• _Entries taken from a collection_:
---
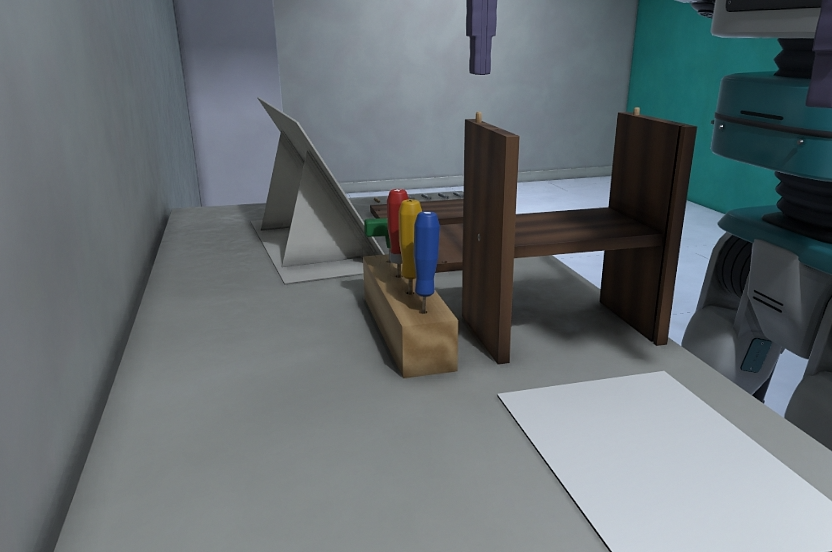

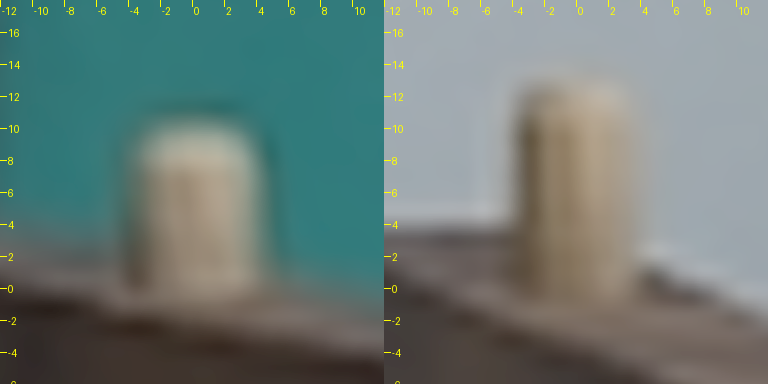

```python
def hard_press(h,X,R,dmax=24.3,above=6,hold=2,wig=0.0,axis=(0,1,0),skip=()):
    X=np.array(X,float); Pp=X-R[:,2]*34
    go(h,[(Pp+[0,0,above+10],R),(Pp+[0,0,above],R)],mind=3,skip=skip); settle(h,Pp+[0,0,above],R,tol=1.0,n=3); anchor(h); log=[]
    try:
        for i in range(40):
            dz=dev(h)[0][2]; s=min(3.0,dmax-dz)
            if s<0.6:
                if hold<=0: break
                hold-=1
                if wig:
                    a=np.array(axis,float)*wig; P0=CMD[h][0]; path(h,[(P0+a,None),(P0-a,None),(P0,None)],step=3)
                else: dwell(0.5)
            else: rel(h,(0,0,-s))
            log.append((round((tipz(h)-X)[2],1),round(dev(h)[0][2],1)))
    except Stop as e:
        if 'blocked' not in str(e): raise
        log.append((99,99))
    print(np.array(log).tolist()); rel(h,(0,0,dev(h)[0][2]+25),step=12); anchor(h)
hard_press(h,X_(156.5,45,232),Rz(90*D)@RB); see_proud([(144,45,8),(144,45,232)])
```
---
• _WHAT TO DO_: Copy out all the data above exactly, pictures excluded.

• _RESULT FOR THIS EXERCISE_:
```python
def hard_press(h,X,R,dmax=24.3,above=6,hold=2,wig=0.0,axis=(0,1,0),skip=()):
    X=np.array(X,float); Pp=X-R[:,2]*34
    go(h,[(Pp+[0,0,above+10],R),(Pp+[0,0,above],R)],mind=3,skip=skip); settle(h,Pp+[0,0,above],R,tol=1.0,n=3); anchor(h); log=[]
    try:
        for i in range(40):
            dz=dev(h)[0][2]; s=min(3.0,dmax-dz)
            if s<0.6:
                if hold<=0: break
                hold-=1
                if wig:
                    a=np.array(axis,float)*wig; P0=CMD[h][0]; path(h,[(P0+a,None),(P0-a,None),(P0,None)],step=3)
                else: dwell(0.5)
            else: rel(h,(0,0,-s))
            log.append((round((tipz(h)-X)[2],1),round(dev(h)[0][2],1)))
    except Stop as e:
        if 'blocked' not in str(e): raise
        log.append((99,99))
    print(np.array(log).tolist()); rel(h,(0,0,dev(h)[0][2]+25),step=12); anchor(h)
hard_press(h,X_(156.5,45,232),Rz(90*D)@RB); see_proud([(144,45,8),(144,45,232)])
```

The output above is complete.